At what confidence interval, I wonder. I've dicked around back-testing leveraged futures, and holy fuck does timing matter. So between having to get the timing nuts-on, and knowing that you'll suffer sickening losses during volatility thanks to leveraged decay, it seems that this is more a speculation strategy than an investment strategy.

Believe me, I really wanted leveraged futures to be my ticket, but the supporting evidence is not there.
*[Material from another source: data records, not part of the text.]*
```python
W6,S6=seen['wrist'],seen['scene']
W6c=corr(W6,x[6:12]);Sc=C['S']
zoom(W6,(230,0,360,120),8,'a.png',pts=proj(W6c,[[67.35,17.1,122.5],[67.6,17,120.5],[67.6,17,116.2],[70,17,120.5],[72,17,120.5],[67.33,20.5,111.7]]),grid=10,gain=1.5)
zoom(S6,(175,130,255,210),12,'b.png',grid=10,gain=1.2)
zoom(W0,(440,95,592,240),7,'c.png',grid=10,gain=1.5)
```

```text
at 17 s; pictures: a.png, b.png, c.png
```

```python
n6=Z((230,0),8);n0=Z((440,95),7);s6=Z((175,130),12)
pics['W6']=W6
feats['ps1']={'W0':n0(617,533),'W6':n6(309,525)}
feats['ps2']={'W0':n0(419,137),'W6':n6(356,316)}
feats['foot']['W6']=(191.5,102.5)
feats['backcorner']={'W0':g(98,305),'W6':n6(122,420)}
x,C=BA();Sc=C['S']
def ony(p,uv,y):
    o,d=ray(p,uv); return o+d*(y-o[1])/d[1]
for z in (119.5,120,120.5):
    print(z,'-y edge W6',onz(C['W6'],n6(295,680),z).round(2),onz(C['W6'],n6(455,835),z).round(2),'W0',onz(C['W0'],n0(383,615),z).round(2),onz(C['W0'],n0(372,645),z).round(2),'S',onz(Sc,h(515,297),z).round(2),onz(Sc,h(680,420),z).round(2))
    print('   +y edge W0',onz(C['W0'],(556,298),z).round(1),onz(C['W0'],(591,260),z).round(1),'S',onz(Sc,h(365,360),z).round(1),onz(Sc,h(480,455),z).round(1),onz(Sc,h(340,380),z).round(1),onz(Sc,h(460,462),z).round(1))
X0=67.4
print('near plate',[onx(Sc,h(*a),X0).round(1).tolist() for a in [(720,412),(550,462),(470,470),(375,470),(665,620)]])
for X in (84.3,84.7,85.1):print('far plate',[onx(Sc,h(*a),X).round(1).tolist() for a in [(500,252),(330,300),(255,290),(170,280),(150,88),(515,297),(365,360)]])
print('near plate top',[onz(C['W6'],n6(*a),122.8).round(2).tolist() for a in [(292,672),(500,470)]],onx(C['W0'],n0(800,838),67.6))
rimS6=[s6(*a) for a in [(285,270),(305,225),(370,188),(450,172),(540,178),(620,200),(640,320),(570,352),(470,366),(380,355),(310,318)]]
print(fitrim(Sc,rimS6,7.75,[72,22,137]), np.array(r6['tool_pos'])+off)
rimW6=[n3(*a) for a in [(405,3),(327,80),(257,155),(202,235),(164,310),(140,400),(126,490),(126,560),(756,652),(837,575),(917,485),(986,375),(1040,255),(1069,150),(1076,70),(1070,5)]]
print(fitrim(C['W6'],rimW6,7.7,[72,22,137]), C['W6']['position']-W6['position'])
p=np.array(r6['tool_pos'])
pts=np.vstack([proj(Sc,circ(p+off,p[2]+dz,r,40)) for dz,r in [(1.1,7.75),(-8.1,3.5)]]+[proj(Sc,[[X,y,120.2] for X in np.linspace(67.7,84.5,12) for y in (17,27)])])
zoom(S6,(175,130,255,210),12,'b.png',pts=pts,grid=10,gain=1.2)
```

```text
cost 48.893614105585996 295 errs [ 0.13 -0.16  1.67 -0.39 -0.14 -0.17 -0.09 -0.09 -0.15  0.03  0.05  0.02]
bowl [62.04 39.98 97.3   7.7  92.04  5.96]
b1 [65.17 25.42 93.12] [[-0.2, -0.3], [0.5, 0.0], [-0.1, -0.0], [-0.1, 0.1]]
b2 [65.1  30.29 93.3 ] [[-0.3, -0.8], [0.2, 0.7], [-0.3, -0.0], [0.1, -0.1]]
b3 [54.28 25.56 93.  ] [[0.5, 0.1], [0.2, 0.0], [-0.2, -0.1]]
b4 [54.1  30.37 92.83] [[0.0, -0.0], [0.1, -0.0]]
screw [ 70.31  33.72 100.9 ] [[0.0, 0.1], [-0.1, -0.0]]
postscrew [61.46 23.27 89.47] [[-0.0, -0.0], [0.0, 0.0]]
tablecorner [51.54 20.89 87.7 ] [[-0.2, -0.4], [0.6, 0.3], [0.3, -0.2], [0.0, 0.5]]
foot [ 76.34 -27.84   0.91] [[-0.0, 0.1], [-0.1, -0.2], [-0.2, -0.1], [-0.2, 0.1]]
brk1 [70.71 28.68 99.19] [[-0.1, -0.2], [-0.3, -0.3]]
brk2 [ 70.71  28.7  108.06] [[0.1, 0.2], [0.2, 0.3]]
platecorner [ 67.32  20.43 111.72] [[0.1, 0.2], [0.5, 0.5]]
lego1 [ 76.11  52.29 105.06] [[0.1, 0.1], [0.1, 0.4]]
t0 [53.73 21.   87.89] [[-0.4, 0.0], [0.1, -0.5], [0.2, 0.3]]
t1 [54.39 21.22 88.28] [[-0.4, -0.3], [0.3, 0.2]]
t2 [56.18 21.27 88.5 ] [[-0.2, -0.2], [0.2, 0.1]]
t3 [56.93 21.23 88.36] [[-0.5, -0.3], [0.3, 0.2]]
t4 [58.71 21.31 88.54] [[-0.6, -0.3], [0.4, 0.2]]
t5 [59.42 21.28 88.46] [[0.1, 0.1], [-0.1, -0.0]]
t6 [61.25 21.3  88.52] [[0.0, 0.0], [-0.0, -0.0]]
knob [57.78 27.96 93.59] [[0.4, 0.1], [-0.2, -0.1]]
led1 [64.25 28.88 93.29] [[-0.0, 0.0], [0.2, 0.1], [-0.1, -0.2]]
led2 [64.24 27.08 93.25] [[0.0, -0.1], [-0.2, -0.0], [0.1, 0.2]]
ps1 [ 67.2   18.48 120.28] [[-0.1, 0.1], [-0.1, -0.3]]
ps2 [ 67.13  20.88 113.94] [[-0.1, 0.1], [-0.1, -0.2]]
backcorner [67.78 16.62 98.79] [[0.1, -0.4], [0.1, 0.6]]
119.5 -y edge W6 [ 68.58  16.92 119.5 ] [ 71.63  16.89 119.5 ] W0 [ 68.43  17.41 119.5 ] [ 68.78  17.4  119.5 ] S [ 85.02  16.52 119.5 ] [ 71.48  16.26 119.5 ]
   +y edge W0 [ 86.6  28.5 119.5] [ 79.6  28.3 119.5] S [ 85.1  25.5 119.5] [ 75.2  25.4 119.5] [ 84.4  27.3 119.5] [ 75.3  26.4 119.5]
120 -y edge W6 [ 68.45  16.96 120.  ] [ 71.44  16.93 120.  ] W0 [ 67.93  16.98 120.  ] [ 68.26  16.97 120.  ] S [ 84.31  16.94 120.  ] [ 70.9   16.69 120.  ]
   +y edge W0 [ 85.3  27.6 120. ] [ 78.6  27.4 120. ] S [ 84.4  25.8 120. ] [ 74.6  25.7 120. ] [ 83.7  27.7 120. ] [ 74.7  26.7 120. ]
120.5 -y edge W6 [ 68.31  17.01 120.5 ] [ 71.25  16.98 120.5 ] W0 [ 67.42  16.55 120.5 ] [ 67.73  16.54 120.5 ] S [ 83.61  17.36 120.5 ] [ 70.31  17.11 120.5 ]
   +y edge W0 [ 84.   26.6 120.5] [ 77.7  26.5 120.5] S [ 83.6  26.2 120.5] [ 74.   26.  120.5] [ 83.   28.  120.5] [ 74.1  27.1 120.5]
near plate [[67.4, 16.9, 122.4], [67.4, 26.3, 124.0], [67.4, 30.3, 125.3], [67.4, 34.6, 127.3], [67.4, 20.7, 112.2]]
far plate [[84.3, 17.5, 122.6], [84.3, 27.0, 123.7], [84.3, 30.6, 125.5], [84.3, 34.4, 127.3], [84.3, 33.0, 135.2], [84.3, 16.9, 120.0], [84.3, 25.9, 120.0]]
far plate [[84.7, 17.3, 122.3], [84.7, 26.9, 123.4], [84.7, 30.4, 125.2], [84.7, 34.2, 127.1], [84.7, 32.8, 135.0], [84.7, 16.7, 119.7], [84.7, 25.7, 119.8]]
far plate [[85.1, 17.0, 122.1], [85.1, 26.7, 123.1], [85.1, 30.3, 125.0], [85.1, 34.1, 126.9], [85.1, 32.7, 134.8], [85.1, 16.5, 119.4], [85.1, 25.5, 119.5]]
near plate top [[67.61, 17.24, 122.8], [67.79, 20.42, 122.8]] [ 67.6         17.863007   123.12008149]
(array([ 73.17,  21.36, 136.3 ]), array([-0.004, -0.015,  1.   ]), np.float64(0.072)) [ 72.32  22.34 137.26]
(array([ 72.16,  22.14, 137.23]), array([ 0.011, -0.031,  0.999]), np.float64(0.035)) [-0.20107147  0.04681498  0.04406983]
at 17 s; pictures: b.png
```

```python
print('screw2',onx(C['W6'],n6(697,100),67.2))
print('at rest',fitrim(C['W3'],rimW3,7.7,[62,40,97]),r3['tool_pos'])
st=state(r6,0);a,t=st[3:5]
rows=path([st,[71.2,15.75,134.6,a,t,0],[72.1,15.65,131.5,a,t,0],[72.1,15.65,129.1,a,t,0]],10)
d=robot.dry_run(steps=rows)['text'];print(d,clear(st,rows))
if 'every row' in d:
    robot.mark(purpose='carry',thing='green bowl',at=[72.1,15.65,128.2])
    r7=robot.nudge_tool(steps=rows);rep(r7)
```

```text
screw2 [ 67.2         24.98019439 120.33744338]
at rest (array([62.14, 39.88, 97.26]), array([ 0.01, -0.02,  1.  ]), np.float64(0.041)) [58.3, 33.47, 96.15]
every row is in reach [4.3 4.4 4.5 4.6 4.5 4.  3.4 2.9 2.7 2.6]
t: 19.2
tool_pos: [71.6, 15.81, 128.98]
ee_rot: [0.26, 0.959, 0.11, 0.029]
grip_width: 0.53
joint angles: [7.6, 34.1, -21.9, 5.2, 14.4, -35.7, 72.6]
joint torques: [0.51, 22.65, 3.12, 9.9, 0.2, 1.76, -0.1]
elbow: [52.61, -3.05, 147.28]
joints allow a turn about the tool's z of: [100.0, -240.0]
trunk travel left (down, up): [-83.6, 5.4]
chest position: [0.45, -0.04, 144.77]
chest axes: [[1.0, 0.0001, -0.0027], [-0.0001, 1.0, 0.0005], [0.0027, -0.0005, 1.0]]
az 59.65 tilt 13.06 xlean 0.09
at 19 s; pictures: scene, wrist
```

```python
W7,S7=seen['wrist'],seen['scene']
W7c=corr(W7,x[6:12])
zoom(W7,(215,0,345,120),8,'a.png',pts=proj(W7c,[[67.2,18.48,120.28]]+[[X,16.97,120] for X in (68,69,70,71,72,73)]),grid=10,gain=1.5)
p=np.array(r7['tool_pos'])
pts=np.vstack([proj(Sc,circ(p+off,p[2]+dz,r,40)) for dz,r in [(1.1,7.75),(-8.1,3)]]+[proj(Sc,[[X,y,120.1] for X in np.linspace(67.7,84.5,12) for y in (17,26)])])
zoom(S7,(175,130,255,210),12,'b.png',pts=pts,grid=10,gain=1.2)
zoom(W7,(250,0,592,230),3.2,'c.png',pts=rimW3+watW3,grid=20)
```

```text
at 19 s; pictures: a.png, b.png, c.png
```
Here's a fun website though: http://www.tradingfutures.biz/

Also I'm not sure you are right about volatility decay in a strategy such as mine.  There is definitely volatility decay with leveraged ETFs as they replicate 1 day returns, not returns for an extended period.  Ie essentially they 'loan'/leverage and repay all in the same day - i.e. buy the future at open and sell at close, whereas with holding a future long term you aren't repaying it the same day.  Let me illustrate with an example:

Lets assume for simplicity the S&P 500 is at 100, and an investor is investing in a x2 Leveraged ETF (thus has x2 exposure):

Day 1:  Market up 10% - the ETF investor goes from 200 to $220, repays the $100 borrowed and retains $120.
Day 2:  Now as the investor has $120, in order to get x2 leverage he needs to borrow 120, thus investing 240.  Prices go down 10%, the investor loses $24, repays the 120 'loan' and only retains 96 dollars.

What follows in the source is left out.